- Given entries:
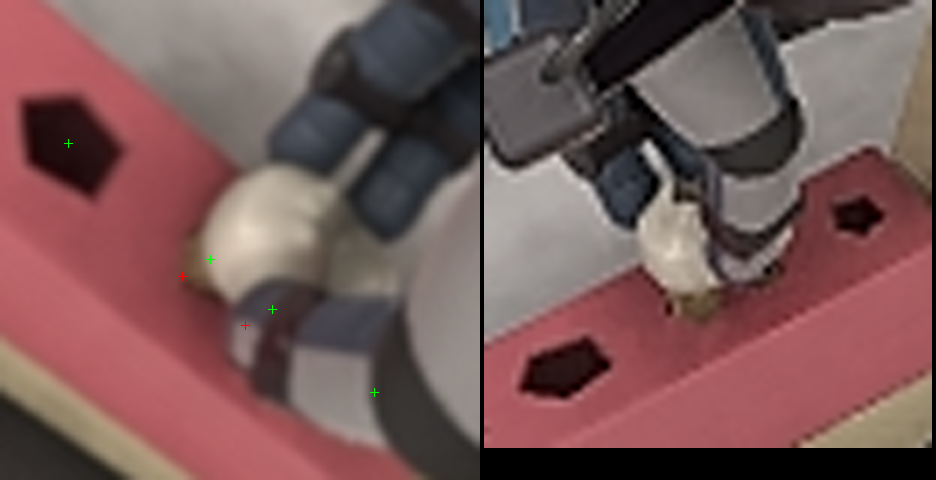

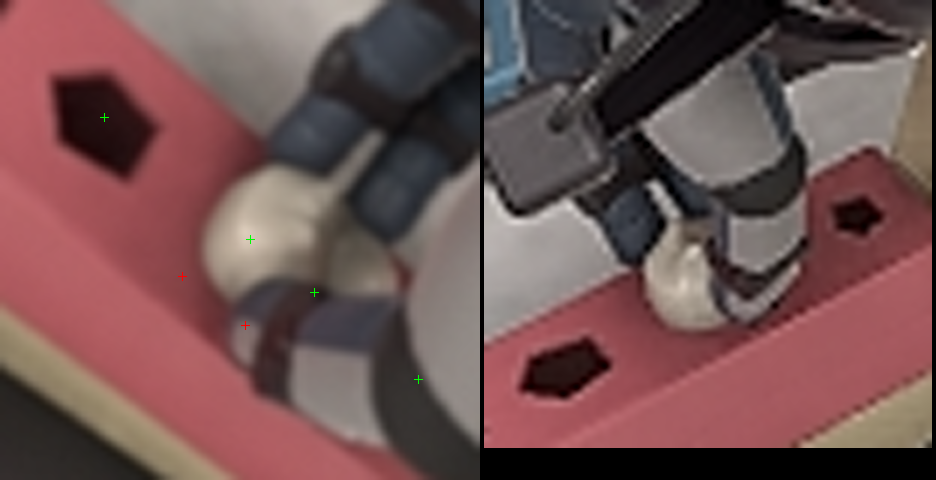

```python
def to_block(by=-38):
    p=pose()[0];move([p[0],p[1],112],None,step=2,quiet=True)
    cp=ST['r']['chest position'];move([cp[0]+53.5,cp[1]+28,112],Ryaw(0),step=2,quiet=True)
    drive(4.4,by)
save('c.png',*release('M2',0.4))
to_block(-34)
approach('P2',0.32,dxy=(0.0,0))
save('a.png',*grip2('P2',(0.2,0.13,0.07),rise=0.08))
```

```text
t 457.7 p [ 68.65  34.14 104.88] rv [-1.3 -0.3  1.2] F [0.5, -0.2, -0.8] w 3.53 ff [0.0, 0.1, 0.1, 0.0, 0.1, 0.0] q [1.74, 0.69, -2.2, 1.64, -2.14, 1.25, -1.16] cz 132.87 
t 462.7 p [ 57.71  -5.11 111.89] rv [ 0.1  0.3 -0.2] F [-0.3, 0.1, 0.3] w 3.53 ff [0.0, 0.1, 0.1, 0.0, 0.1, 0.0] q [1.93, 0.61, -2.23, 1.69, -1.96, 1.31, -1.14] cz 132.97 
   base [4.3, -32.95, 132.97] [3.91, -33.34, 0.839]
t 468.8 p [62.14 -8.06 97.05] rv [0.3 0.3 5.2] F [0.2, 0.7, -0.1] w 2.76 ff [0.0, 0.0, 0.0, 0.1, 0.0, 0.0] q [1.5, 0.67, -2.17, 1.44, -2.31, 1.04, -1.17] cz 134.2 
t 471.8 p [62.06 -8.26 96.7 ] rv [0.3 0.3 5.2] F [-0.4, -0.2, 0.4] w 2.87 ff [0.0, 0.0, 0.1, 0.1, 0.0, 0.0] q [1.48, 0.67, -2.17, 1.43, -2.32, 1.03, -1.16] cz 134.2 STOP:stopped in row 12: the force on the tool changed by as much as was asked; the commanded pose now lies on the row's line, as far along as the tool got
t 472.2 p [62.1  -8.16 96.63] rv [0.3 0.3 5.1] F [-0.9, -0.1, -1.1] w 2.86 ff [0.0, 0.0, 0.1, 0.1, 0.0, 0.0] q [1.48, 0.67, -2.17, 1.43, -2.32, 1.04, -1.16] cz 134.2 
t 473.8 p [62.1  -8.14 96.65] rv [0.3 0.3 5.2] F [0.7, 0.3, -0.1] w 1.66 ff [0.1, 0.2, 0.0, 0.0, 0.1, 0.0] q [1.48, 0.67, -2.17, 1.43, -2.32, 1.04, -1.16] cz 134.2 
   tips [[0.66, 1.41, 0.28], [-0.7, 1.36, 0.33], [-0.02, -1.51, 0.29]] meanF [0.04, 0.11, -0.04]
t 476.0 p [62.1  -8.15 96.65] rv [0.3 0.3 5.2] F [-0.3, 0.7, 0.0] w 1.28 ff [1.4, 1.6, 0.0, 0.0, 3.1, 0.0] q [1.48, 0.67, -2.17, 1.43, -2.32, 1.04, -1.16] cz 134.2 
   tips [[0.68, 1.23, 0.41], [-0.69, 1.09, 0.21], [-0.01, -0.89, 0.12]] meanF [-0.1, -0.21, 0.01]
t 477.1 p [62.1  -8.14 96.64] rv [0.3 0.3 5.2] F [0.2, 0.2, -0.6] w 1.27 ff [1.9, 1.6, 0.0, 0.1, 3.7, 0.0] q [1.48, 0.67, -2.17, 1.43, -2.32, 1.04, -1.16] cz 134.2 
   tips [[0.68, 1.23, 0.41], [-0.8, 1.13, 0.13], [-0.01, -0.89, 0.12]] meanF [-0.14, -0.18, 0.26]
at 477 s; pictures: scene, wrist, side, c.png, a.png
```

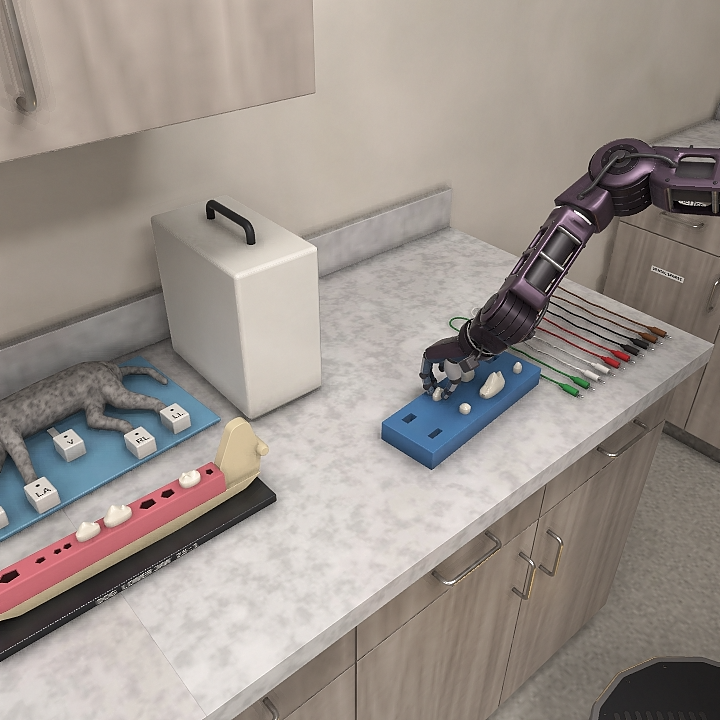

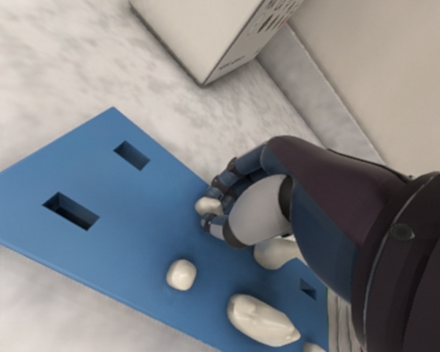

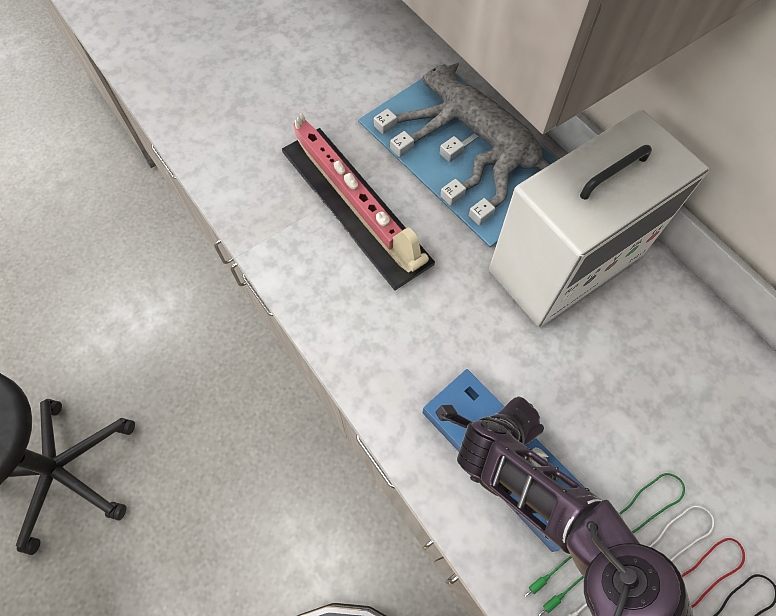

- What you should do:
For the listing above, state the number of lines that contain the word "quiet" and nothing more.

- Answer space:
2